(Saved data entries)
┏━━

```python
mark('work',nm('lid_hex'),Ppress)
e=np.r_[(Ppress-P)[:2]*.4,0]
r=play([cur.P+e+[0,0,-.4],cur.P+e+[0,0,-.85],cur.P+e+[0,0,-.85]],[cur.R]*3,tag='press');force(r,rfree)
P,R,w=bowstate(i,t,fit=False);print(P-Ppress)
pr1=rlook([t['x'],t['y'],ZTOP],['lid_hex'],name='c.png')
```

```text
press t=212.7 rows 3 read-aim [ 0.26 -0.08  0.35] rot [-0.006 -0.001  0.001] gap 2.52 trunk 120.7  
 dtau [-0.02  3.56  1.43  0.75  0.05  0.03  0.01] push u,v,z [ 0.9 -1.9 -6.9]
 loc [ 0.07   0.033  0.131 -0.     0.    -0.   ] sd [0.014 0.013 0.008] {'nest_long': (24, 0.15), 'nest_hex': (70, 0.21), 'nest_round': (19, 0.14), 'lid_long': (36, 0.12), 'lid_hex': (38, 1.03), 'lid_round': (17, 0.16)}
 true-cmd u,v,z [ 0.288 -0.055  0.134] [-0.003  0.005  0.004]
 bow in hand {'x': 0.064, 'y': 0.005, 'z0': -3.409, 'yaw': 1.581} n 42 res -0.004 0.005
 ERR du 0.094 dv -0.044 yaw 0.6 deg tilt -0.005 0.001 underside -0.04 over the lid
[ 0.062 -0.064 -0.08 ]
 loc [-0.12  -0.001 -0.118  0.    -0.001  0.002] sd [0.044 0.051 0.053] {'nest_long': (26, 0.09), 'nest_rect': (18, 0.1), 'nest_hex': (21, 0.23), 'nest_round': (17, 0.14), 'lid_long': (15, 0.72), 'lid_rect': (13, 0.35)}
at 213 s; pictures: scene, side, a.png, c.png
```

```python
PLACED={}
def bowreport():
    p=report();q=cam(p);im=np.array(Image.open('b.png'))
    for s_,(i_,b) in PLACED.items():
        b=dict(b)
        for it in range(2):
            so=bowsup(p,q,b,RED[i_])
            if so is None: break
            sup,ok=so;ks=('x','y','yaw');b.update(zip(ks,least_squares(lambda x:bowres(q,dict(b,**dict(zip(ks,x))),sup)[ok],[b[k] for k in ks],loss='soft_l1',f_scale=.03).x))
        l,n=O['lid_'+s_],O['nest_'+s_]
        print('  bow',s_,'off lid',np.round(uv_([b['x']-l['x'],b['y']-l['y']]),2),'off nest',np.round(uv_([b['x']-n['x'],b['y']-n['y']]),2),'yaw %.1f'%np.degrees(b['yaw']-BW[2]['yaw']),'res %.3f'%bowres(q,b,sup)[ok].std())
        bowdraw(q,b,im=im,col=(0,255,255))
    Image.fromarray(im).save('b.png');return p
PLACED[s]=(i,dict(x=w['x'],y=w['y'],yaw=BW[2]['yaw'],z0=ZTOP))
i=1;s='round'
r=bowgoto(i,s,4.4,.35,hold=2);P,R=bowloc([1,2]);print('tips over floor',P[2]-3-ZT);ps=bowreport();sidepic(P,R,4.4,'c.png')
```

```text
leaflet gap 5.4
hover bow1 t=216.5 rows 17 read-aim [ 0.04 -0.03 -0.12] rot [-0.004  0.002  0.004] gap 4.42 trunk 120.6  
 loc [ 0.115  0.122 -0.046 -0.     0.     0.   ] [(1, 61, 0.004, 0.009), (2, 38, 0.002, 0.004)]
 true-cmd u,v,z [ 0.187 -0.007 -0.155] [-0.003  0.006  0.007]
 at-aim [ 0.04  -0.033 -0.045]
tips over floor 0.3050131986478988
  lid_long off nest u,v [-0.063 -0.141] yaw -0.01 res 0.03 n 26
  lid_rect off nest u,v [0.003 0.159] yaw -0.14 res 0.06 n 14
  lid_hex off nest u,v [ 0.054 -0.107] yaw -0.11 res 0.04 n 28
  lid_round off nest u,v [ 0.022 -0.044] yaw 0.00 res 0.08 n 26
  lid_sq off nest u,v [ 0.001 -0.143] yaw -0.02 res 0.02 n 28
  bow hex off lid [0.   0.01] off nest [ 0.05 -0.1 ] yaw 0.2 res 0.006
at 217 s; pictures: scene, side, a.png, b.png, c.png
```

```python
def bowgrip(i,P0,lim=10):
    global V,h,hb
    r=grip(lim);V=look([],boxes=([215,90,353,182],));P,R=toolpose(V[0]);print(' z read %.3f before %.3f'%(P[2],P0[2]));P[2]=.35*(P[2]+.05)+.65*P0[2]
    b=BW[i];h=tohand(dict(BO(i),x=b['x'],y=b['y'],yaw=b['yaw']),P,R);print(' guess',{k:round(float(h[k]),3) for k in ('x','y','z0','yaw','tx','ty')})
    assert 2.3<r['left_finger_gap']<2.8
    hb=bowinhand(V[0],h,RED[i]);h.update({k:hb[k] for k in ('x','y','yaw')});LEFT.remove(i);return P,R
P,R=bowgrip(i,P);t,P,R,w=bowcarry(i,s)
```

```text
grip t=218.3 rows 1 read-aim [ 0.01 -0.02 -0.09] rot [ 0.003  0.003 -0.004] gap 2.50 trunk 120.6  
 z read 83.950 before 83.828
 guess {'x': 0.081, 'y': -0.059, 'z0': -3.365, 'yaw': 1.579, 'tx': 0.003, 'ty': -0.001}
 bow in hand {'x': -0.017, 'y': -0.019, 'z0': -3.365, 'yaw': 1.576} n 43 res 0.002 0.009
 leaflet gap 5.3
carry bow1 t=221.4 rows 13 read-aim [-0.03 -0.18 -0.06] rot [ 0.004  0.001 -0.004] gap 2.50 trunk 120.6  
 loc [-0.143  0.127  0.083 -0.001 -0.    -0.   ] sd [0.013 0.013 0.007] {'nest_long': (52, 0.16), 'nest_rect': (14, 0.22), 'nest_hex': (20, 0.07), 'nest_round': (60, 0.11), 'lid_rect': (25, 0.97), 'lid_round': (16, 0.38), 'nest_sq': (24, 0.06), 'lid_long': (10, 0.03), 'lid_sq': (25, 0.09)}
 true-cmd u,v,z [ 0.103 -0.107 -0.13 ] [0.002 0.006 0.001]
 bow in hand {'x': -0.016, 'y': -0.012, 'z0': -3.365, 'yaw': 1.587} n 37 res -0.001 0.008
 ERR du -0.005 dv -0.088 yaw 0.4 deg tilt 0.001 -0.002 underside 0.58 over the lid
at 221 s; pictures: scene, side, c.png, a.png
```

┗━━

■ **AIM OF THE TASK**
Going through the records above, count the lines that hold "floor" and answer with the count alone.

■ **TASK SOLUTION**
2